Au centre de toute la « réflexion » du cardinal, le point central est cependant, peut-être, encore autre chose. Et c'est un point qui concerne non seulement « les règles du troupeau » (si nous pouvons les appeler ainsi), mais son rapport, sa raison d'être dans le monde. On le voit de façon évidente dans les passages où Biffi parle de « dimension ontologique de la vérité ». Et où on comprend, par exemple, que même la « charité », pour les chrétiens, peut être seulement une « épiphanie (au sens manifestation) de la vérité ». Ce qui revient à dire qu'on ne peut pas avoir une conception droite de l'agir « charitable », si on ne se fonde pas sur la Vérité.
Et ainsi, on en revient encore au problème du langage, et même, surtout, écrit Biffi, « celui du `non langage', c'est-à-dire celui d'un monde chrétien qui est réticent à présenter une conception de la réalité et un enseignement existentiel trop différents de ceux qui sont universellement proclamés. Le problème principal est celui de récupérer la foi dans la foi et dans sa capacité de toucher les coeurs ».

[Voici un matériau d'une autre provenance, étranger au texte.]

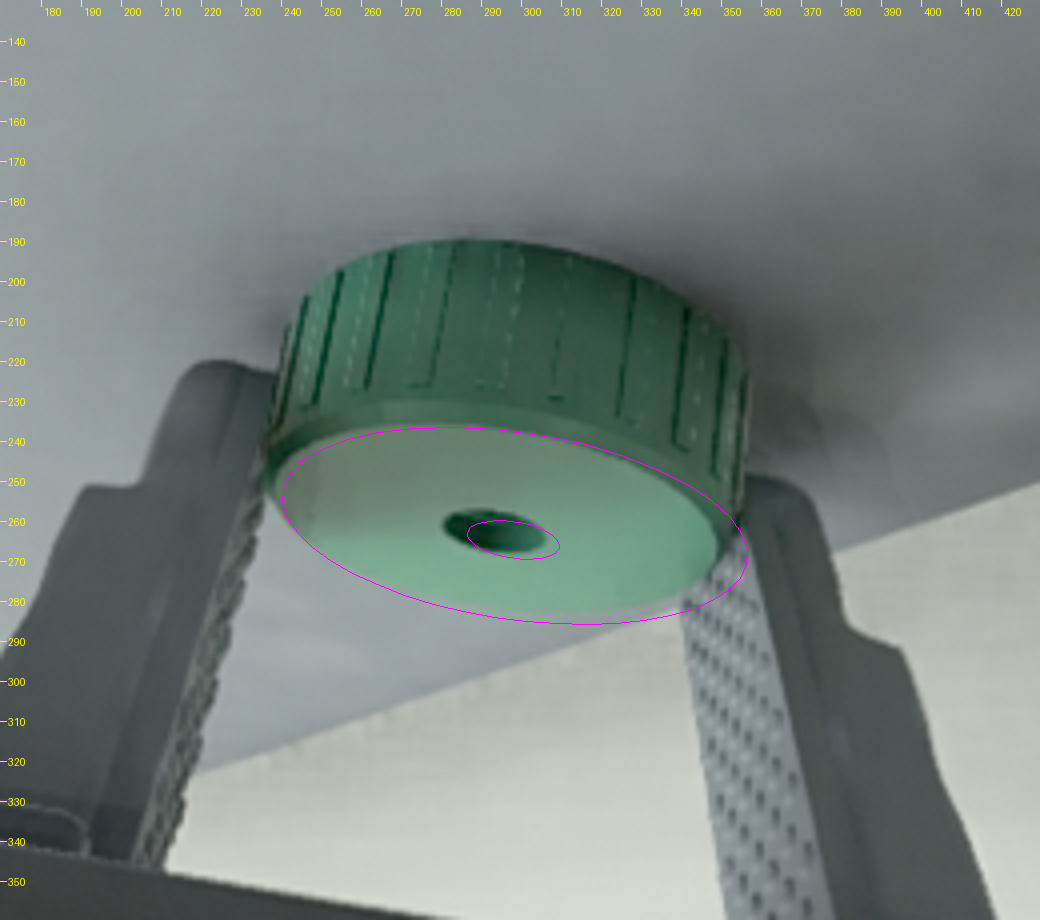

Lorsque l'archevêque émérite de Bologne écrit avec une réalisme rugueux que « se faire comprendre est nécessaire, et qu'il faut donc parler avec clarté et simplicité ; mais la difficulté majeure n'est pas de se faire comprendre. Nos contemporains ne sont pas obtus : lorsqu'ils entendent annoncer que Jésus Christ est ressuscité (c'est-à-dire qu'il est passé de la mort à la vie), ils comprennent très bien de quoi il s'agit », il est probable que les oreilles de beaucoup de ses collègues commencent à leur siffler, qu'ils soient encore en charge de leur chaire, ou émérites: « Parce que même les plus naïfs connaissent la différence entre un homme mort et un homme vivant ».
Par contre, écrit encore le cardinal, dans l'actuelle « vie pastorale » de l'église « ce qui est répréhensible est l'emploi du `théologais’ (en italien 'teologhese', il s'agit d'un néologisme que j'ai traduit comme j'ai pu): c'est-à-dire une façon de parler et d'écrire qui fuit de la clarté sans réussir pour autant à être vraiment substantielle et profonde».
Il y a les pasteurs, il y a les brebis, et il y a ceux qui diluent l'annonce évangélique et « d'habitude ce n'est pas parce qu'ils ne le comprennent pas ; c'est parce qu'il ne leur plaît pas ».

Biffi rappelle que seule la vérité rend libre, et que toute autre « libération est illusoire ».